The lesson? Some things are temporarily lost, so that they have the opportunity to come back stronger.

Another game-changing benefit was this: The first 50 years of the PBA saw only three international players of note. The WSOB's more inviting format has allowed global participation; hundreds of players from nearly 30 countries have become members of the PBA.

In the past 10 years, a startling number of PBA champions from all corners of the globe have multiplied rapidly. On March 15, the WSOB XI PBA World Championship was one of the last live sporting events on national TV before the COVID-19 shutdown. Fittingly, Australian Jason Belmonte won his record 13th major title in Las Vegas on FS1. 

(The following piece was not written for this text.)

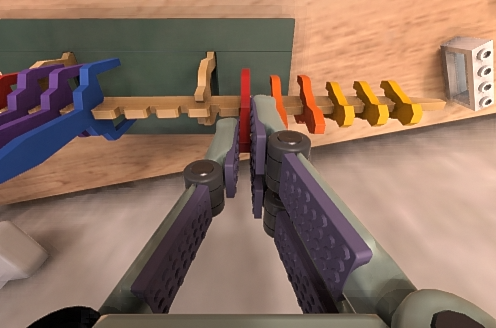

Belmonte had one PBA title and no majors before the first WSOB in 2009. Today, the five-time PBA Player of the Year has 24 titles and kids all over the world emulating his revolutionary two-handed bowling style as they fall in love with the sport. 

For the PBA moving forward during this pandemic, in order to provide fans action and players opportunities, we may look to bowling's own history for inspiration. Before the PBA was formed, bowlers were TV stars during the advent of the medium, participating in weekly one-on-one challenge matches or "Make That Spare" game-show-type presentations. 

Bowling is uniquely positioned and flexible enough to bring top talent and compelling competition to large audiences on TV, despite today’s safety concerns. Bowling can reduce itself to one pair of lanes, with just two players keeping distance and a small TV production team bringing audiences the action. Limiting spectators is not a huge concern given the fact that pro bowling has never relied on gate as a primary funding mechanism. 

Other sports are now being challenged in those areas. Draconian solutions can be scary. But as the PBA WSOB attests, the call to action can result in something even more beautiful. 

(Tom Clark is the Commissioner of the Professional Bowlers Association. He has been with the PBA since 2008).